Bisnis.com, JAKARTA—Country Manager International Council for Local Environtmental Initiatives (ICLEI) Indonesia Irfan Pulungan berpendapat bangunan hijau menjadi penting karena membantu kota untuk menerapkan mencapai penurunan emisi gas rumah kaca (GRK) dari penggunaan sumber energi yang berasal dari fosil, seperti minyak dan batu bara.
“Jadi ada penghematan pengunaan energi dan dan mendukung perkotaan berkontribusi menurunkan emisi gas rumah kaca yang mencapai 40%-70%. Secara konstruksi, gedung pun lebih memiliki tanggung jawab terhadp lingkungan,” tuturnya saat dihubungi Bisnis, Kamis (21/5/2015).
Pengurangan pemakaian energi yang berasal dari fosil juga akan menurunkan biaya operasional sekitar 45%. Pada saat pembangunan instalasi memang lebih mahal, tetapi ongkos perawatan akan lebih murah.
Irfan pun menyebutkan pemerintah perlu mendorong pengembangan bangunan hijau. Oleh karena itu, organisasinya mengapresiasi langkah Kementerian PU-Pera mengeluarkan Permen PU-Pera Nomor 02/PRT/M/2015 tentang Bangunan Gedung Hijau untuk mendukung aksi pengurangan emisi gas rumah kaca (GRK) yang disebabkan oleh pengelolaan bangunan gedung.
Namun, sambung Irfan, pemerintah perlu melakukan langkah lanjutan seperti membuat petunjuk pelaksanaan dan teknis dari kebijakan tersebut. Sampai saat ini indikator penilaian bangunan hijau baru ada di lembaga Green Building Council Indonesia (GBCI)

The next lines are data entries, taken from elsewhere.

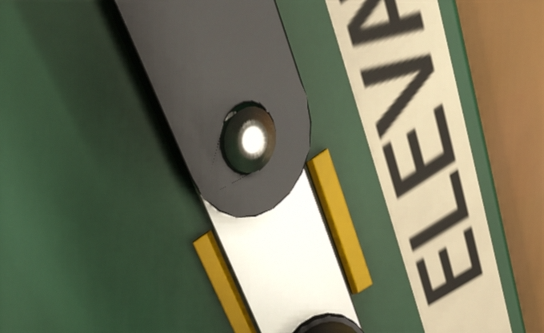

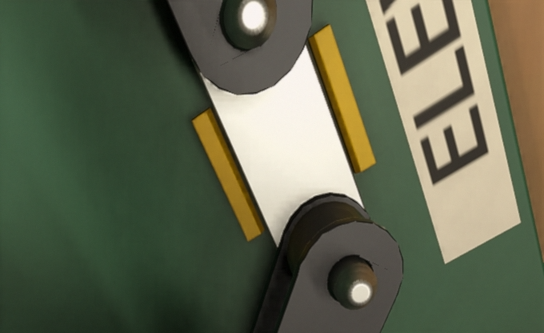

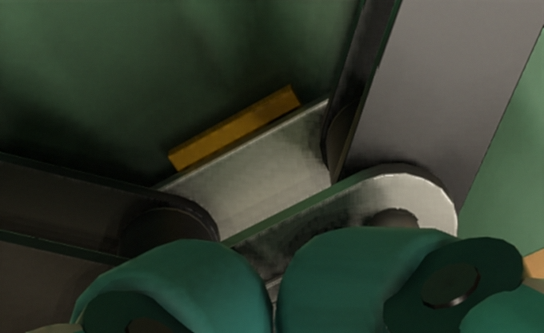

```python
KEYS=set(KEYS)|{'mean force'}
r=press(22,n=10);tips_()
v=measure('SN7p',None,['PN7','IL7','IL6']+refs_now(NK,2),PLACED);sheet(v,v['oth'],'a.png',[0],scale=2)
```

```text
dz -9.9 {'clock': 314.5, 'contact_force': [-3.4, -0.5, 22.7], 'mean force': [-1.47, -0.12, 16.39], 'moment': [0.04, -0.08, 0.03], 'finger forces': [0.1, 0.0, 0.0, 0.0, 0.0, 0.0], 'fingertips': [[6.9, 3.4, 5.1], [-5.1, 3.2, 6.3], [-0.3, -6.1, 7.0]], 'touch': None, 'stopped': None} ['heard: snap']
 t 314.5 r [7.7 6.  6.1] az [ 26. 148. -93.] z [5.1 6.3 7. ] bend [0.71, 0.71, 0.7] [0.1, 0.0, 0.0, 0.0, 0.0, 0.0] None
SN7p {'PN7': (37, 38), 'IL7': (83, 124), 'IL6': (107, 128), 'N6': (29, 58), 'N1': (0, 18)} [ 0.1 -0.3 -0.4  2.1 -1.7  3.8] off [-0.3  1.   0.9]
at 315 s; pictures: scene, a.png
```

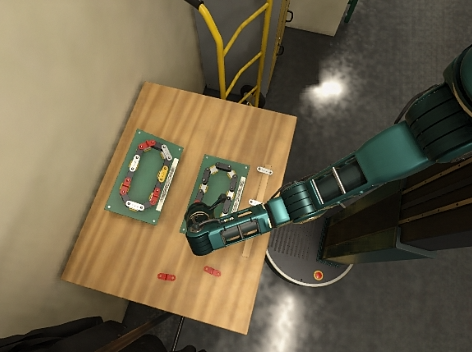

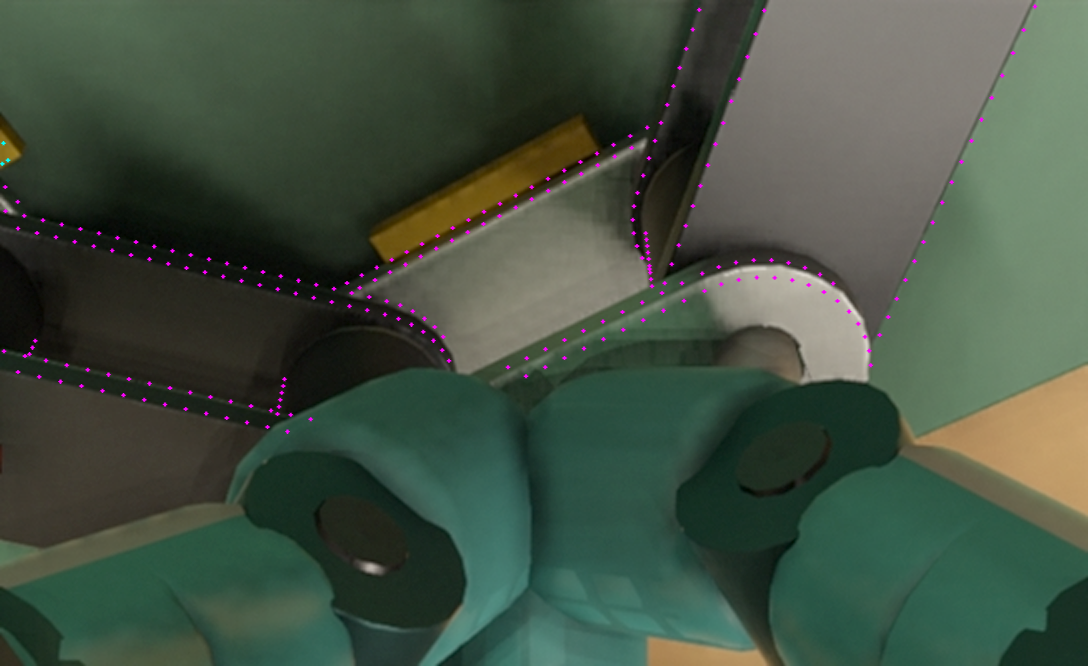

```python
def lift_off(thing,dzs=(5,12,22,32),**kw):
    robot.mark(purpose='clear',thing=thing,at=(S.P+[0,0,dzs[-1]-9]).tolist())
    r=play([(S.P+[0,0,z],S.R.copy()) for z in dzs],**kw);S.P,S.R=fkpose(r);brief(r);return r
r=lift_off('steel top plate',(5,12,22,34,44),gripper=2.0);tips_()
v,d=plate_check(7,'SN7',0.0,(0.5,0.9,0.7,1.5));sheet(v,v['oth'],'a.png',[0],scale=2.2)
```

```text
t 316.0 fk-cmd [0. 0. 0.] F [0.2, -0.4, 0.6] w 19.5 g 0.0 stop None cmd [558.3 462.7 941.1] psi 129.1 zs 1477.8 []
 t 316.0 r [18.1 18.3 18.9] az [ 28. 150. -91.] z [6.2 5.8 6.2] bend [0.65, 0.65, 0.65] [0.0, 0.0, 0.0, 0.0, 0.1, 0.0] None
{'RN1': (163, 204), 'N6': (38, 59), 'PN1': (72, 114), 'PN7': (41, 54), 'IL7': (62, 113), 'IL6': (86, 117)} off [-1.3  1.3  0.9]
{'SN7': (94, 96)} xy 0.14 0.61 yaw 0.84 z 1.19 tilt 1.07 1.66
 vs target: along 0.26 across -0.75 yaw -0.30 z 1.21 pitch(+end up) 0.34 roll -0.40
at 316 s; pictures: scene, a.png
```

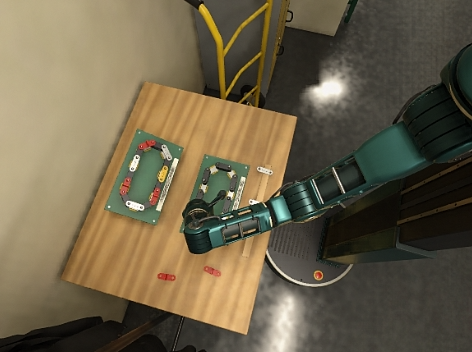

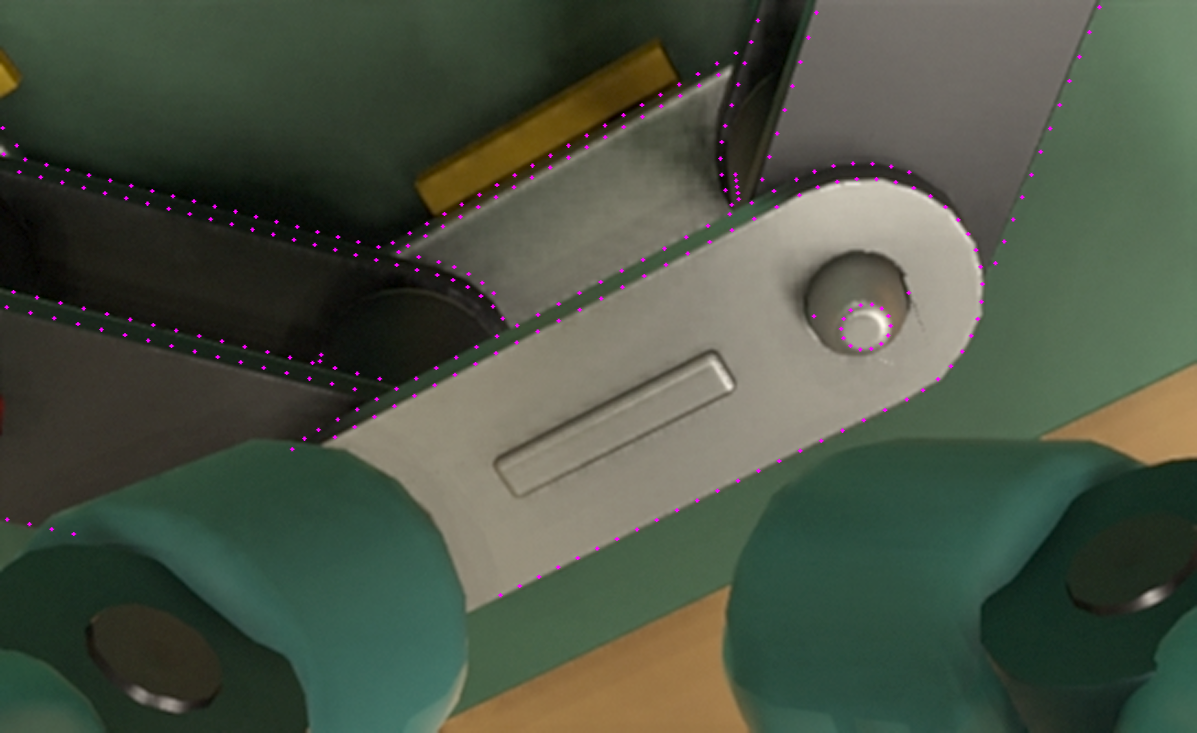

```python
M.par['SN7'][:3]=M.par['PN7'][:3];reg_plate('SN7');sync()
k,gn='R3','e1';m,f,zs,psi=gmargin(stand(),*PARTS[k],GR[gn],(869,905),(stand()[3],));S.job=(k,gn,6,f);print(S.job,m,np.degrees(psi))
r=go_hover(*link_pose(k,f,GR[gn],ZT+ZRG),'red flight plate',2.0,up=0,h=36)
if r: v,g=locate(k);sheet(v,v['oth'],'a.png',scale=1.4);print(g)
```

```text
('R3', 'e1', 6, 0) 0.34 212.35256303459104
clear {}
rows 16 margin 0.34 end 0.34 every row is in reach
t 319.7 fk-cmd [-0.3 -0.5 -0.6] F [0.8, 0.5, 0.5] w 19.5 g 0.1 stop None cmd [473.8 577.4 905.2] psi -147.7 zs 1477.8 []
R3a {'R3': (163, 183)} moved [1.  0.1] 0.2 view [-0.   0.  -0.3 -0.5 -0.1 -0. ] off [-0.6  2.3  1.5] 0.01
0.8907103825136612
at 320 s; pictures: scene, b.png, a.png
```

“Indikator dari GBIC perlu dituangkan di tingkat kota dan provinsi dalam Pergub atau Perda yang mengatur, tetapi perlu adanya kontekstualisasi di setiap daerah,” terangnya.
Pasalnya, konsep bangunan di masing-masing kota tidak bisa disamaratakan.
Salah satu kota yang berhasil menjalankan ide tersebut, lanjutnya, ialah Bandung. Daerah yang dipimpin Ridwan Kamil tersebut menerapkan IMB yang mengharuskan gedung memiliki taman di bagian atapnya.
Mengutip data Intergovernmental Panel on Climate Change (IPCC), bangunan gedung selama ini diperkirakan mengonsumsi lebih dari sepertiga sumber daya yang ada di dunia, memakai12% dari total air bersih yang ada, dan menyumbang hampir 40% dari total emisi di bumi.